Le projet que nous proposons aux jeunes français et rwandais est une expérience concrète de la francophonie. Ils découvrent le français comme langue de communication d’un continent à l’autre, d’une culture à l’autre. Une langue qui transporte, traduit, partage des émotions, point de départ d’une réflexion personnelle et collective.
Pour les jeunes français, cela peut sembler évident d’écrire en français pour communiquer avec d’autres jeunes et, pourtant, cela ne l’est pas tant que ça dans un monde où l’anglais est, à travers leurs écrans, omniprésent.
Ils réalisent que les jeunes avec qui ils correspondent et écrivent pour faire un livre sont capables d’utiliser le français en plus de leur langue maternelle, le kinyarwanda, et aussi en plus d’autres langues puisque le Rwanda dispose de quatre langues officielles (kinyarwanda, anglais, français et swahili).

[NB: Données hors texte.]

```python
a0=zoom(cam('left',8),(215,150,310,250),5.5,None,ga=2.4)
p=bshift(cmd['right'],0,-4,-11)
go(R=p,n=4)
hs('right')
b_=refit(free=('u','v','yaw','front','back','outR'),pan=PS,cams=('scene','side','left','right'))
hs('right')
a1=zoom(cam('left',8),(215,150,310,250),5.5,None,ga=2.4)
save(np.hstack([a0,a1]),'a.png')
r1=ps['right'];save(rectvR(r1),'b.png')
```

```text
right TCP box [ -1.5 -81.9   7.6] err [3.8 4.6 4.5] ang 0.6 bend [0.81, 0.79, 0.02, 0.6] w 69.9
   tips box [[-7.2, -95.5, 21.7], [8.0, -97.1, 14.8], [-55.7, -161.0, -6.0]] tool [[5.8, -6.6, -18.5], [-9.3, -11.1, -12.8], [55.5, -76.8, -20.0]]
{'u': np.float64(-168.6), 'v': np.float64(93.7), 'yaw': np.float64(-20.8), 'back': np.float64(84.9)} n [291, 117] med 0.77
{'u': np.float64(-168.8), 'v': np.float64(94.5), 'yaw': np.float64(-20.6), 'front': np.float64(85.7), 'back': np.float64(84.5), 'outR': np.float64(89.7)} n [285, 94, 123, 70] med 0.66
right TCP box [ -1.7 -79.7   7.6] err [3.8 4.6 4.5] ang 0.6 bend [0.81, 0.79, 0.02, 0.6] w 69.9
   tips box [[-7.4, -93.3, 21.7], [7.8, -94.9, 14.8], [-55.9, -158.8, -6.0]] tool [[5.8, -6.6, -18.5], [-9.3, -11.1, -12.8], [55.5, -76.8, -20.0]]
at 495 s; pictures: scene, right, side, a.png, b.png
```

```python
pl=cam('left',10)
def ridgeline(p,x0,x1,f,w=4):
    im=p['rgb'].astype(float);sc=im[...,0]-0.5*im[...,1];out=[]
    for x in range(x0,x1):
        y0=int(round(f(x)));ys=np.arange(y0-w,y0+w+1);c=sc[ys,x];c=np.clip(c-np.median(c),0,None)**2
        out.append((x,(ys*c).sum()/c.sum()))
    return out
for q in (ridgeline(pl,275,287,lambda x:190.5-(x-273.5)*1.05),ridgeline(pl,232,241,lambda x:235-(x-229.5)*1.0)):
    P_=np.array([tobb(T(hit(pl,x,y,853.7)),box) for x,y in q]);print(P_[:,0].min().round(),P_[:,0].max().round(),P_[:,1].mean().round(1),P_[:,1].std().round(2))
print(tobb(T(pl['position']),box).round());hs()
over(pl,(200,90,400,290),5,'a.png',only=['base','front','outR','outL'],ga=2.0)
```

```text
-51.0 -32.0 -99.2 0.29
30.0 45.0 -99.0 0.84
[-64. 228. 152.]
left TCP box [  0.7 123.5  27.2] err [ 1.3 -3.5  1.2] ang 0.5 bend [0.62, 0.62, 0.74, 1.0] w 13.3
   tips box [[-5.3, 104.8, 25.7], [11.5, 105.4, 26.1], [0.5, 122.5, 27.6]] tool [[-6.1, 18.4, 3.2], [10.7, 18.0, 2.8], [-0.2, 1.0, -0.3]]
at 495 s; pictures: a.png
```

Écrire en français, c’est donc pour eux s’ouvrir à d’autres pratiques linguistiques et culturelles. Parfois aussi, cette expérience de ce qu’est la francophonie fait écho à leur propre vécu personnel et familial. Beaucoup d’entre eux ont des familles qui s’expriment aussi dans une autre langue que le français.
Pour les jeunes rwandais, la pratique du français à l’écrit peut ressembler à un défi, une montagne à gravir. Les élèves de l’École francophone Antoine de Saint-Exupéry de Kigali qui ont participé à la première édition du projet Kwandika avaient, pour la plupart, une connaissance intime du français, mais pas tous. Certains s’exprimaient dans leur cercle familial plutôt en anglais et l’exercice qui leur était demandé était très exigeant.
Cependant, le projet Kwandika a pour ambition de mettre la langue française comme moyen d’expression et de communication à la portée de tous les jeunes participant.es. Écrire en français n’est pas réservé à quelques uns, aux meilleurs élèves en particulier ou à ceux qui maîtriseraient le mieux le français.
- Même si ce projet a lieu au sein des établissements scolaires, la pratique des ateliers d’écriture se distingue de ce qui a lieu en classe, dans le cadre des apprentissages scolaires et libère les élèves des contraintes inhérentes au cours traditionnel de français.
- L’atelier relève davantage d’un partage d’expériences avec l’autrice qui anime l’atelier et se distingue du cours donné par l’enseignant.
- Les productions écrites ne sont pas l’objet d’évaluations ou sanctionnées par une notation.
- En revanche, les textes lus à voix haute par leurs auteurs, assurés qu’ils ne seront pas jugés mais encouragés à poursuivre leurs efforts, fournissent une base à des échanges au sein de l’atelier d’écriture.
- Il n’existe ni bonnes ni mauvaises réponses, ce qui permet de débloquer souvent des élèves que la langue et ses codes grammaticaux ou la pratique de l’écriture rebutent.
- L’attention est portée sur ce qu’elle transporte en terme d’émotions et sur l’effet que produit en chacun la beauté de la langue, sa musicalité par exemple.
Nous constatons que, même des élèves en difficulté scolaire, en situation de handicap (autisme par exemple) ou gênés dans leurs apprentissages, s’engagent pleinement dans un projet qui, pourtant, semble aux antipodes de ce qu’ils aiment faire. À l’issue du projet, ils ont d’ailleurs souvent le sentiment d’avoir progressé dans leur expression tant orale qu’écrite. La publication d’un vrai livre où chacun trouve au moins un de ses textes publié noir sur blanc les conforte dans ce sentiment et rend chacun fier des efforts fournis.